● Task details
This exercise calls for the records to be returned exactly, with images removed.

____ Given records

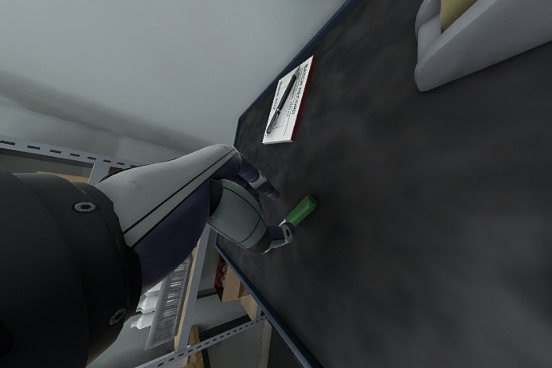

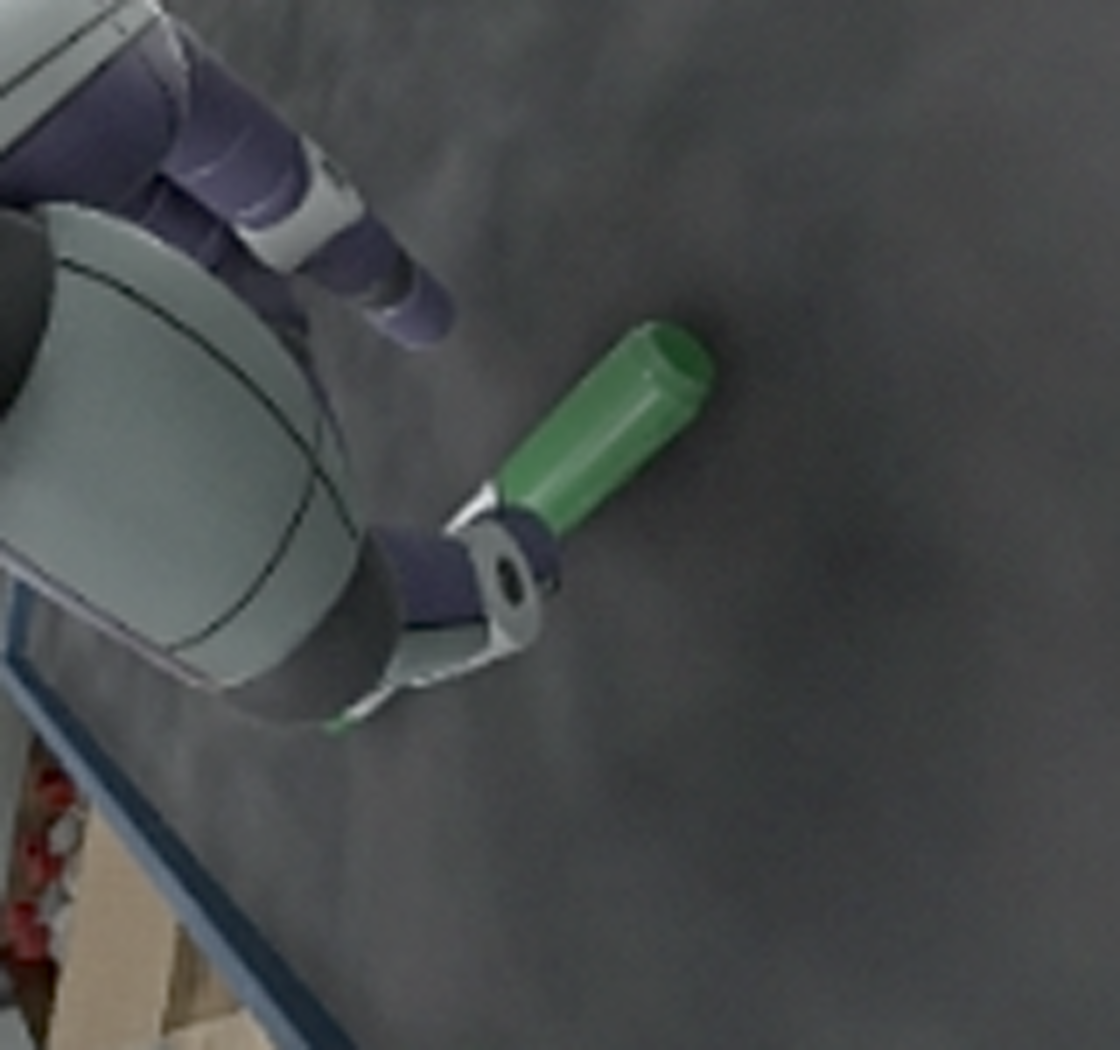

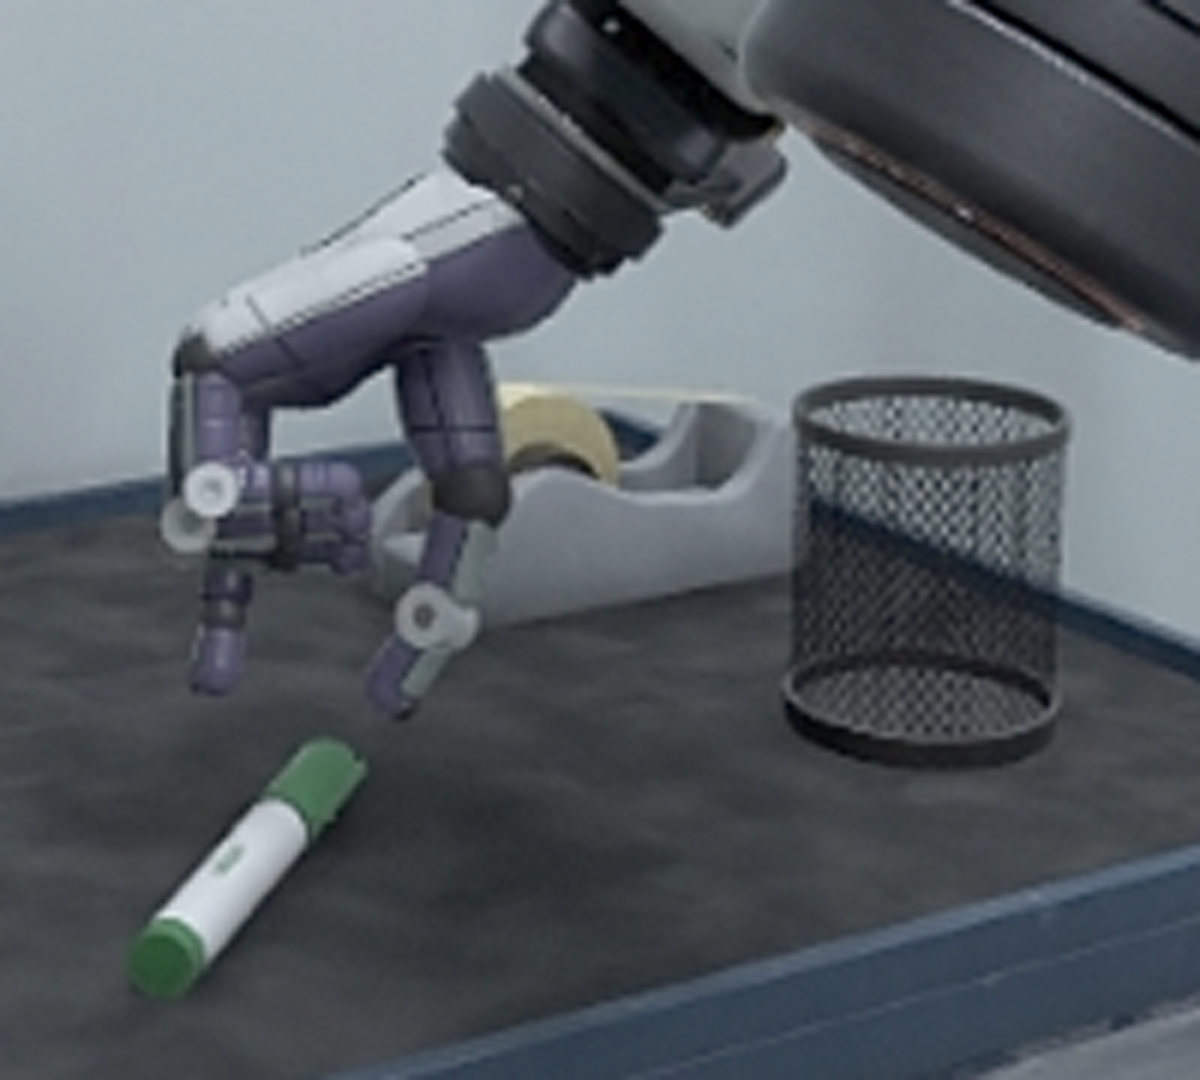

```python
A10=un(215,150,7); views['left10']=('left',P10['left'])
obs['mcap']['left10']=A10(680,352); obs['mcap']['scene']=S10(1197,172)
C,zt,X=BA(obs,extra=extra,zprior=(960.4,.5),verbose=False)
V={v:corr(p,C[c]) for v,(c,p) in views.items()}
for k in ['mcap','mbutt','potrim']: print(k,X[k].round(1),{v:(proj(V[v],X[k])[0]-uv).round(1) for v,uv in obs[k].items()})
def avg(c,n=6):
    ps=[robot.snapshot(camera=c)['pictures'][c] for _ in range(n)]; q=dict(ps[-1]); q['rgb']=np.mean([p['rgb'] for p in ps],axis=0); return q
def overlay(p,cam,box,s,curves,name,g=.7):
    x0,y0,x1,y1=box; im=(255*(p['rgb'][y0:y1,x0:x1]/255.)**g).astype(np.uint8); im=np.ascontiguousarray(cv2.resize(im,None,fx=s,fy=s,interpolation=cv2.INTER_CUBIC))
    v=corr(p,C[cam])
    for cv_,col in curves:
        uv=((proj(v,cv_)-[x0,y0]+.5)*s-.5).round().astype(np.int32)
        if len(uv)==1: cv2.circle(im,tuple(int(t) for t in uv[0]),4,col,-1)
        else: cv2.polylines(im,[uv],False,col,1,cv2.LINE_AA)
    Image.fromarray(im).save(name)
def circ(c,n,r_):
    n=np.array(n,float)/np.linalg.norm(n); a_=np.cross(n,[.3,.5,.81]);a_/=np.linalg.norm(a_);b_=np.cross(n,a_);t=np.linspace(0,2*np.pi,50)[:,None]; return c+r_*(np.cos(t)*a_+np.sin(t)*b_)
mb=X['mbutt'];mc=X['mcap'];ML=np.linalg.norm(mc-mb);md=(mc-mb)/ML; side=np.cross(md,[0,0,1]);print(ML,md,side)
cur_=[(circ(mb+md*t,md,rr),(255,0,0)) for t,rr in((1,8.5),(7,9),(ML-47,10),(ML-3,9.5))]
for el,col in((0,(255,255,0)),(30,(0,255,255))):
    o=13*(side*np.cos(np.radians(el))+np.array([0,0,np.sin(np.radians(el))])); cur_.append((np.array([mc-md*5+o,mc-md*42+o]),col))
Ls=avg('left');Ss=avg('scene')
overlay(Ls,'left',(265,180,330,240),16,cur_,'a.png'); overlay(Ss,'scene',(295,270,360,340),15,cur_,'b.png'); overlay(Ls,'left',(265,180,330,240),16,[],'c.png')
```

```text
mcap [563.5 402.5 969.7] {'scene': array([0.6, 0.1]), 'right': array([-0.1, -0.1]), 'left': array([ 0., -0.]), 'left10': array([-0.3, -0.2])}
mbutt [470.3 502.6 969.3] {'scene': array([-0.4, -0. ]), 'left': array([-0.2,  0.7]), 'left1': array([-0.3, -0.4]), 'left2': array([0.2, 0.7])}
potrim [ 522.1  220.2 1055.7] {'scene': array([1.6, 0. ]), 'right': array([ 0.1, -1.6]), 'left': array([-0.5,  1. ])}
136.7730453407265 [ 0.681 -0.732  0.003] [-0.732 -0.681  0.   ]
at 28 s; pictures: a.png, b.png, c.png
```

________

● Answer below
```python
A10=un(215,150,7); views['left10']=('left',P10['left'])
obs['mcap']['left10']=A10(680,352); obs['mcap']['scene']=S10(1197,172)
C,zt,X=BA(obs,extra=extra,zprior=(960.4,.5),verbose=False)
V={v:corr(p,C[c]) for v,(c,p) in views.items()}
for k in ['mcap','mbutt','potrim']: print(k,X[k].round(1),{v:(proj(V[v],X[k])[0]-uv).round(1) for v,uv in obs[k].items()})
def avg(c,n=6):
    ps=[robot.snapshot(camera=c)['pictures'][c] for _ in range(n)]; q=dict(ps[-1]); q['rgb']=np.mean([p['rgb'] for p in ps],axis=0); return q
def overlay(p,cam,box,s,curves,name,g=.7):
    x0,y0,x1,y1=box; im=(255*(p['rgb'][y0:y1,x0:x1]/255.)**g).astype(np.uint8); im=np.ascontiguousarray(cv2.resize(im,None,fx=s,fy=s,interpolation=cv2.INTER_CUBIC))
    v=corr(p,C[cam])
    for cv_,col in curves:
        uv=((proj(v,cv_)-[x0,y0]+.5)*s-.5).round().astype(np.int32)
        if len(uv)==1: cv2.circle(im,tuple(int(t) for t in uv[0]),4,col,-1)
        else: cv2.polylines(im,[uv],False,col,1,cv2.LINE_AA)
    Image.fromarray(im).save(name)
def circ(c,n,r_):
    n=np.array(n,float)/np.linalg.norm(n); a_=np.cross(n,[.3,.5,.81]);a_/=np.linalg.norm(a_);b_=np.cross(n,a_);t=np.linspace(0,2*np.pi,50)[:,None]; return c+r_*(np.cos(t)*a_+np.sin(t)*b_)
mb=X['mbutt'];mc=X['mcap'];ML=np.linalg.norm(mc-mb);md=(mc-mb)/ML; side=np.cross(md,[0,0,1]);print(ML,md,side)
cur_=[(circ(mb+md*t,md,rr),(255,0,0)) for t,rr in((1,8.5),(7,9),(ML-47,10),(ML-3,9.5))]
for el,col in((0,(255,255,0)),(30,(0,255,255))):
    o=13*(side*np.cos(np.radians(el))+np.array([0,0,np.sin(np.radians(el))])); cur_.append((np.array([mc-md*5+o,mc-md*42+o]),col))
Ls=avg('left');Ss=avg('scene')
overlay(Ls,'left',(265,180,330,240),16,cur_,'a.png'); overlay(Ss,'scene',(295,270,360,340),15,cur_,'b.png'); overlay(Ls,'left',(265,180,330,240),16,[],'c.png')
```

```text
mcap [563.5 402.5 969.7] {'scene': array([0.6, 0.1]), 'right': array([-0.1, -0.1]), 'left': array([ 0., -0.]), 'left10': array([-0.3, -0.2])}
mbutt [470.3 502.6 969.3] {'scene': array([-0.4, -0. ]), 'left': array([-0.2,  0.7]), 'left1': array([-0.3, -0.4]), 'left2': array([0.2, 0.7])}
potrim [ 522.1  220.2 1055.7] {'scene': array([1.6, 0. ]), 'right': array([ 0.1, -1.6]), 'left': array([-0.5,  1. ])}
136.7730453407265 [ 0.681 -0.732  0.003] [-0.732 -0.681  0.   ]
at 28 s; pictures: a.png, b.png, c.png
```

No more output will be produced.